朱音の実家も、緑は多い方なのだが、空き缶やらビニール袋なんかが落ちていることが多々あり、何となく自然と呼べるべき物に値しないように朱音は思っていた。
しかしここは、人が踏み荒らしたような跡がなにもなく、ただただ、青い草と木々だけが広がっていた。
朱音は魔法陣から出ると、そのまま近くにあった木の傍により、腰を掛けた。青々とした芝生の感覚が妙に心地よく、精神的にも肉体的にも疲れている朱音にとっては、ここに着て始めて感じる穏かな時間だった。
「あ~平和だな~。いつもみたいに、うるさくて暴力振るう奴もいないしな」
本人が居ないことをいい事に、好き放題言う朱音。まぁ、本人を目の前にしてこんな事を言ったら、血祭りに上げられるのは確実、そう考えれば無理はないのだが。
「雅美ももう少し、大人しくて手が早くなけりゃぁ可愛いのになぁ。あ~勿体無い……てっ、ん……?」
朱音は目を瞑りながら、次々と不満を並べる。すると、日ごろの恨みを独り言で晴らす朱音の耳に何かが届いた。
「……」
今まで自分の独り言のせいで気づかなかったのか、微かだが誰かの声が聞えた。朱音は声を出すのをやめ、耳に神経を集中させる。
そんな朱音の耳に、遠いのかも近いのかも分からないが、落ち着いたリズムに乗り、誰かに語りかけるように歌う、美しい声が耳に木霊する。その歌声は、朱音が今までに聞いた誰の声よりも、透き通るように美しく、そして誰もが聞き惚れてしまうような魅力があった。
朱音は、その声に吸い寄せられるように立つと、歌声が聞える方へと足を進ませた。好奇心がそそられたと言うよりは、この歌声の魅力に引き込まれたと言った方がいいのかもしれない。
朱音は迷う事もなく、草木が生え環たる道ではない道を掻き分けてドンドン進んでいく。まるで、その歌声に誘われるように。木々が鬱蒼と茂る森の中を進むにつれて、先程までは微かにしか耳に届いていた歌声も、はっきりと聞こえるくらいにまでなった。

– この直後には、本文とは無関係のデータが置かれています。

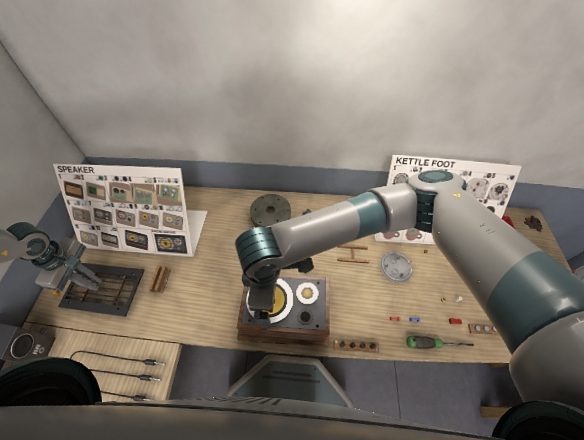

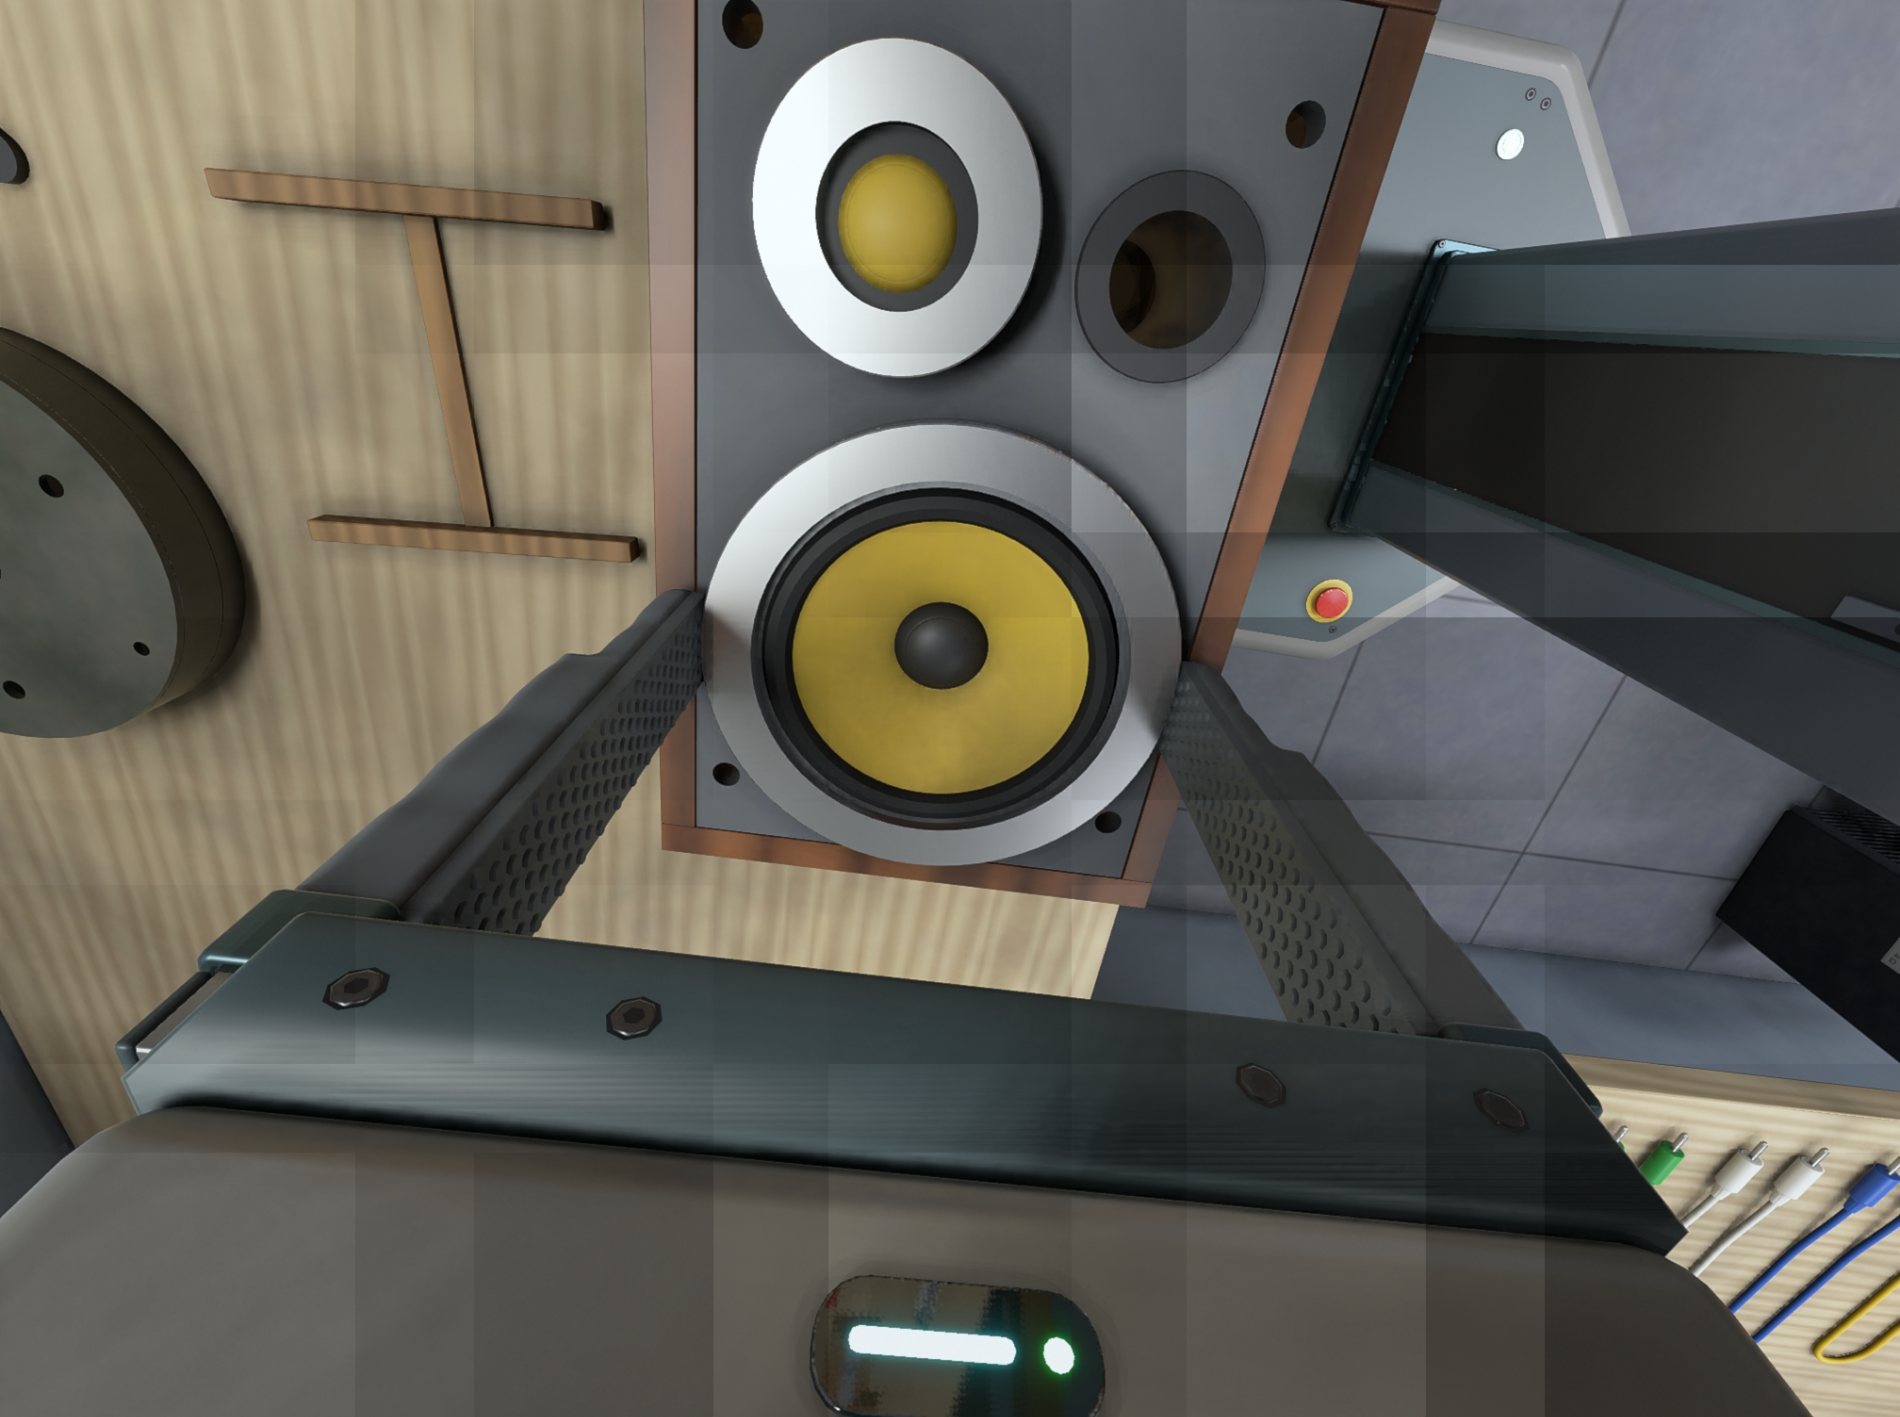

すると、茂みを掻き分けて進むうちに、ある一風変わった公園のような場所に出る。滑り台やブランコと言った遊具はないものの、木々たちに囲まれるように建つ、真っ白な石で作られた、四本の柱で支えている鳥篭のような形のベンチが朱音の視界に飛び込む。
そして、それと同時に、そのベンチに腰掛け、瑠璃色の美しい髪を靡かせた少女の姿を瞳に捉えていた。
歳は朱音と余り変わらない風貌をした彼女は、アスガルド女学院の魔法特待生が着る、濃い紫色の制服を身につけていた。腰まであるストレートの長い瑠璃色の髪と、端正な顔立ちに、そして額に光るルビーのように赤い宝石。そんな彼女の姿は、周りの風景に溶け込んでいて、それがより一層神秘的な雰囲気を醸し出している。少し短めのスカートの上に手を添えて、おしとやかにベンチに座りながら、穏やかにそれでいて、とても気持ちよさそうに歌っている彼女。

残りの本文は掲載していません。